I slide down until I'm sitting on the cold concrete floor, hugging my knees to my chest, sobbing in Dad's basement.
"I miss you," I whisper to the empty room. To his jacket on the hook. To the coffee mug on the shelf. "I miss you so much and I don't know what I'm doing and everything is terrible and I really wish you were here to tell me I'm not completely screwing up my entire life."
The basement doesn't answer. Dad's ghost doesn't materialize with helpful plumbing advice.
But I turned the valve. By myself. While having a panic attack. In a spider-infested basement.
I did that.
I wipe my face with the back of my hand, which just smears everything around since my hands are wet, and force myself to stand on shaky legs.
"Okay," I tell myself. My voice sounds like I've been gargling gravel. "Water's off. That's step one. Step two is assess the damage. Step three is figure out how to fix it without selling a kidney."

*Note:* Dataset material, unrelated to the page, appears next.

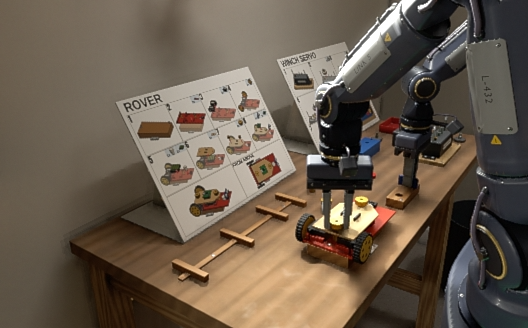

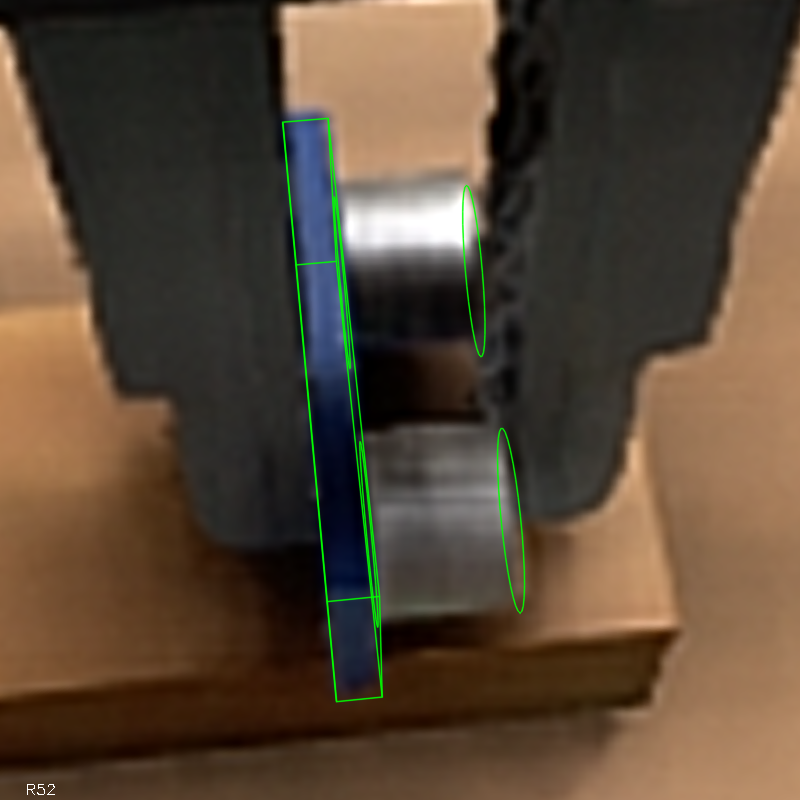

Step three is definitely going to require help.
I climb back upstairs.
My bedroom looks like a crime scene. Water everywhere, at least three inches deep in places. The carpet is making sounds that it shouldn’t make. And the ceiling has a dark stain spreading across it like a bruise, yellow at the edges, growing bigger as I watch.

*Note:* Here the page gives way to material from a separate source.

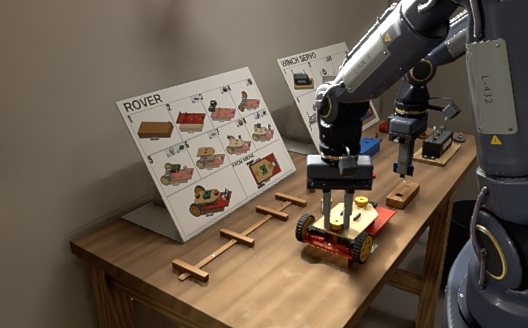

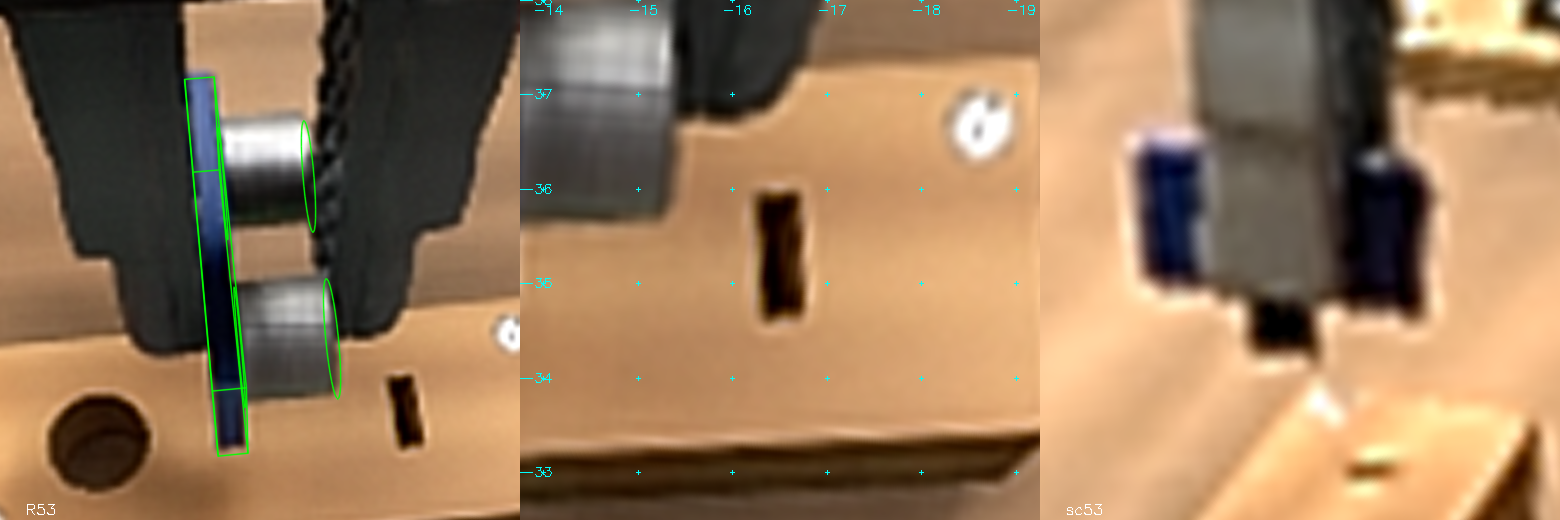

"Mold," I say flatly. "Well," I announce to the flooded bedroom, "that's some middle-of-the-night psychological revelation I didn’t sign up for. Thanks, universe. Really needed that on top of the plumbing disaster."
I need professional help. The plumbing kind, not the therapy kind, although let's be honest, I probably need both.
My phone is on the nightstand, somehow still dry, like it's the only object in this room that has its life together.
I could call a 24-hour emergency plumber. Except it's four in the morning and this is Largo Waters, not New York City. The most exciting thing that happens here on weekends is the farmers market.
I could wait until morning. Except the ceiling is actively turning colors and every minute I wait is another minute for mold to throw a party in my walls.
Or.
I could call Carlos.
My thumb hovers over his name. Negrorio Carpentry.
"This is a terrible idea," I tell my phone.
My phone, wisely, keeps its opinions to itself.
"He's going to think I'm insane. Calling him at four AM about a pipe. After I literally ran away from him on Sunday. This is going to be so awkward."
My ceiling makes an ominous creaking sound.
"Okay, we're doing this. But if this goes badly, I'm blaming you." I glare at the ceiling. "This is your fault for having a structural crisis at an unreasonable hour."
I hit call before I can change my mind.
It rings. Once. Twice. Three times.
I'm about to hang up because this was stupid, what was I thinking, I'll just figure it out myself somehow, when a sleep-rough voice answers.
"'Lo?"
Oh God. His voice.
Deep and gravelly with sleep, slightly confused, and I can picture him in bed. Hair a mess. Probably shirtless because he always ran hot. Fumbling for his phone in the dark with those carpenter hands.
My mouth goes dry. My omega perks up with interest.
Not helpful, I tell it. We're having a crisis.